Modified: trunk/scipy/stats/stats.py
===================================================================
--- trunk/scipy/stats/stats.py	2010-05-27 14:15:43 UTC (rev 6416)
+++ trunk/scipy/stats/stats.py	2010-05-27 21:31:25 UTC (rev 6417)
@@ -2117,7 +2117,7 @@
     return r,prob
 
 
-def spearmanr(x, y):
+def spearmanr(a, b=None, axis=0):
     """
     Calculates a Spearman rank-order correlation coefficient and the p-value
     to test for non-correlation.
@@ -2141,19 +2141,33 @@
 
     Parameters
     ----------
-    x : 1D array
-        Must have length > 2
-    y : 1D array
-        Must have the same length as x.
+    a, b : 1D or 2D array_like, b is optional
+        One or two 1-D or 2-D arrays containing multiple variables and
+        observations. Each column of m represents a variable, and each row
+        entry a single observation of those variables. Also see axis below.
+        Both arrays need to have the same length in the `axis` dimension.
+        
+    axis : int or None, optional
+        If axis=0 (default), then each column represents a variable, with
+        observations in the rows. If axis=0, the relationship is transposed:
+        each row represents a variable, while the columns contain observations.
+        If axis=None, then both arrays will be raveled
 
     Returns
     -------
-    r : float
-        The Spearman correlation coefficient
+    rho: float or array (2D square)
+        Spearman correlation matrix or correlation coefficient (if only 2 variables
+        are given as parameters. Correlation matrix is square with length
+        equal to total number of variables (columns or rows) in a and b
+        combined
     p-value : float
         The two-sided p-value for a hypothesis test whose null hypothesis is
-        that the two sets of data are uncorrelated.
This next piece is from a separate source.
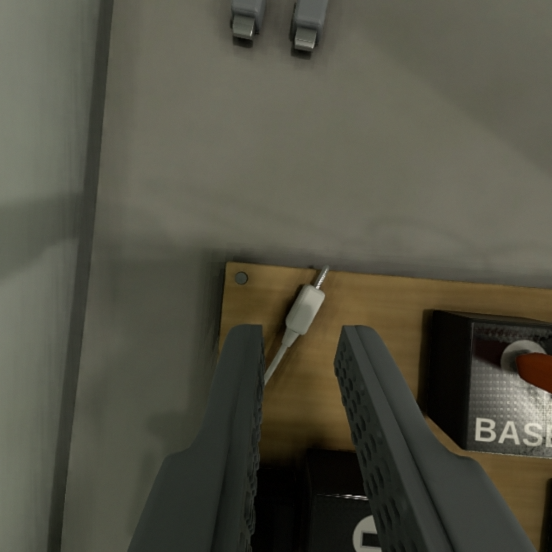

+        that two sets of data are uncorrelated, has same dimension as rho
 
+    Notes
+    -----
+    changes in scipy 0.8: rewrite to add tie-handling,  and axis
+
     References
     ----------
     [CRCProbStat2000]_ Section  14.7
@@ -2162,30 +2176,64 @@
        Probablity and Statistics Tables and Formulae. Chapman & Hall: New
        York. 2000.
 
+    Examples
+    --------
+
+    >>> spearmanr([1,2,3,4,5],[5,6,7,8,7])
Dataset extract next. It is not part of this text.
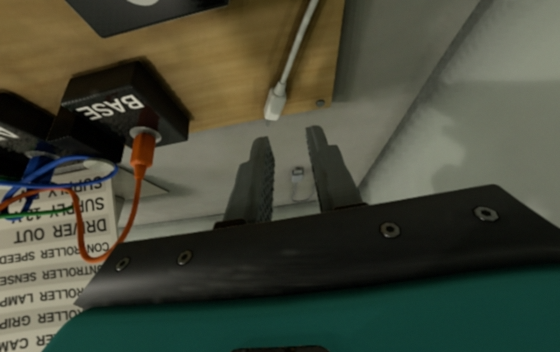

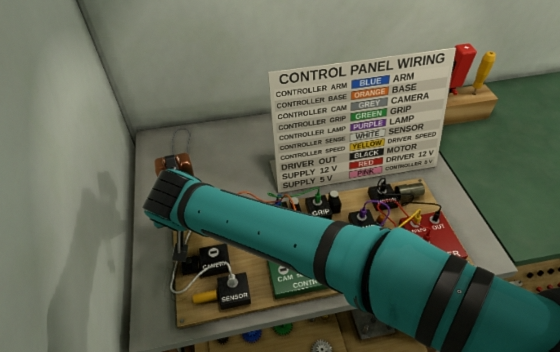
+    (0.82078268166812329, 0.088587005313543798)
+    >>> np.random.seed(1234321)
+    >>> x2n=np.random.randn(100,2)
+    >>> y2n=np.random.randn(100,2)
+    >>> spearmanr(x2n)
+    (0.059969996999699973, 0.55338590803773591)
+    >>> spearmanr(x2n[:,0], x2n[:,1])
+    (0.059969996999699973, 0.55338590803773591)
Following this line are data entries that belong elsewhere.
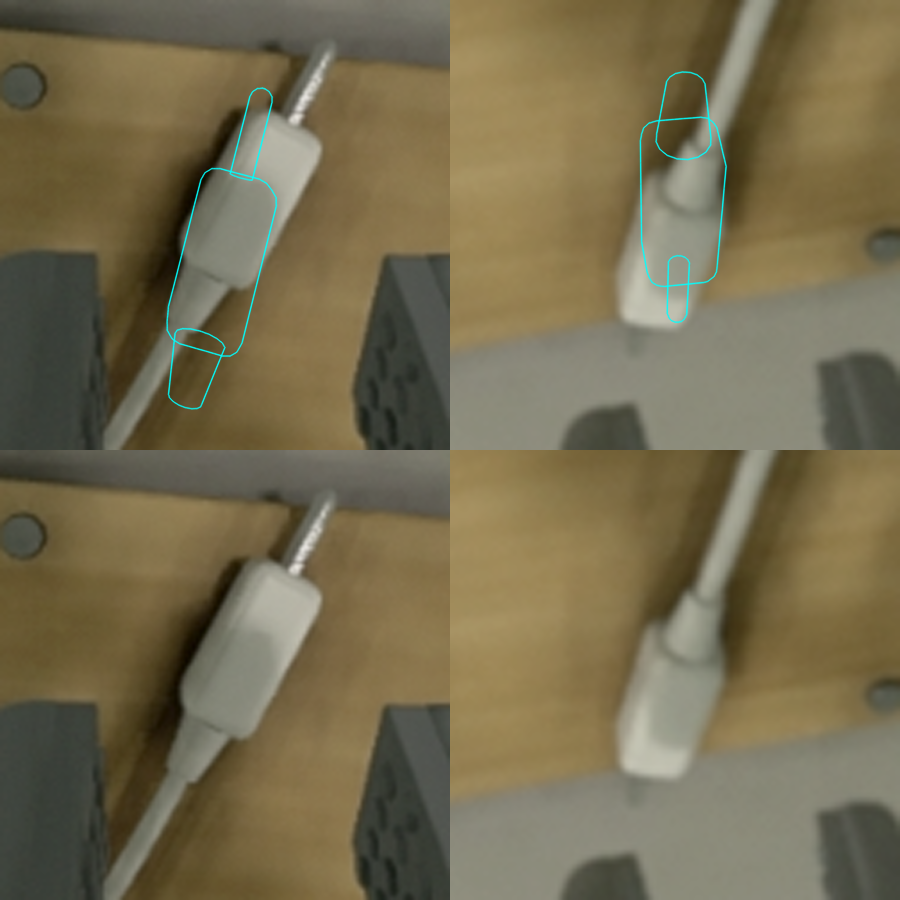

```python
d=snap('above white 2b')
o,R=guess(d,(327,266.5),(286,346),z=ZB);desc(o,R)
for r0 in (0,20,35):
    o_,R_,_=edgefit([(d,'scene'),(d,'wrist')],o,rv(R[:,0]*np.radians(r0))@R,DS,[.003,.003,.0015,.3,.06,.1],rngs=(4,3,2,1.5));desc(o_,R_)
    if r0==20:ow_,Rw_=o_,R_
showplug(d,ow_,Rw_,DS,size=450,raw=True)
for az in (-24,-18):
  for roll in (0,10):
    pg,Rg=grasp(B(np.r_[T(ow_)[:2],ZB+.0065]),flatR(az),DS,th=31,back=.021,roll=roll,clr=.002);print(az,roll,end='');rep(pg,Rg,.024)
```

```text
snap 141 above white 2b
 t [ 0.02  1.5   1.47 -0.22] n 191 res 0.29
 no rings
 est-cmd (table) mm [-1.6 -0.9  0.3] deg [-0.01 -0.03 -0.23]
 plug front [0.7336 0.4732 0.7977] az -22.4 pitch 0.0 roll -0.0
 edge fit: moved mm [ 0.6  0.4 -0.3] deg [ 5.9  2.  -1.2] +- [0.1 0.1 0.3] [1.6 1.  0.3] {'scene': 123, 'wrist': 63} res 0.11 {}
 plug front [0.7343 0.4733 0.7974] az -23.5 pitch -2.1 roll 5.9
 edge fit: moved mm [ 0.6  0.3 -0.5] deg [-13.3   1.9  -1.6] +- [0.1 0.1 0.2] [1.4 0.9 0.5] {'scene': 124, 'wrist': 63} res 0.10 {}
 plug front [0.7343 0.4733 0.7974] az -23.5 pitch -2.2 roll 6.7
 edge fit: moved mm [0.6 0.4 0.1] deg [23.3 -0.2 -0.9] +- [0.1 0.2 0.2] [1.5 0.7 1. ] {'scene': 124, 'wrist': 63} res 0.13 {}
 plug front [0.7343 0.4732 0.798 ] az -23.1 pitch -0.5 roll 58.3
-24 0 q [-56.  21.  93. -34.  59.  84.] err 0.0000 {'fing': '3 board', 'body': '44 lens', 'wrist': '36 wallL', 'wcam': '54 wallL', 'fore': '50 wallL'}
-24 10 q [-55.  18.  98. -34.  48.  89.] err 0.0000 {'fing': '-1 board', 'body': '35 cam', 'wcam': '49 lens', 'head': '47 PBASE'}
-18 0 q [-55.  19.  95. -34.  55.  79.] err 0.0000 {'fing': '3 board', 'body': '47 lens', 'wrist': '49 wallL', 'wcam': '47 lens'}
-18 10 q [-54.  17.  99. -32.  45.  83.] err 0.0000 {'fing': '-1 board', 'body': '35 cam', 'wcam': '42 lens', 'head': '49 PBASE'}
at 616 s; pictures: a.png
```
+    >>> rho, pval = spearmanr(x2n,y2n)
+    >>> rho
+    array([[ 1.        ,  0.05997   ,  0.18569457,  0.06258626],
+           [ 0.05997   ,  1.        ,  0.110003  ,  0.02534653],
+           [ 0.18569457,  0.110003  ,  1.        ,  0.03488749],
+           [ 0.06258626,  0.02534653,  0.03488749,  1.        ]])
+    >>> pval
+    array([[ 0.        ,  0.55338591,  0.06435364,  0.53617935],
+           [ 0.55338591,  0.        ,  0.27592895,  0.80234077],
+           [ 0.06435364,  0.27592895,  0.        ,  0.73039992],
+           [ 0.53617935,  0.80234077,  0.73039992,  0.        ]])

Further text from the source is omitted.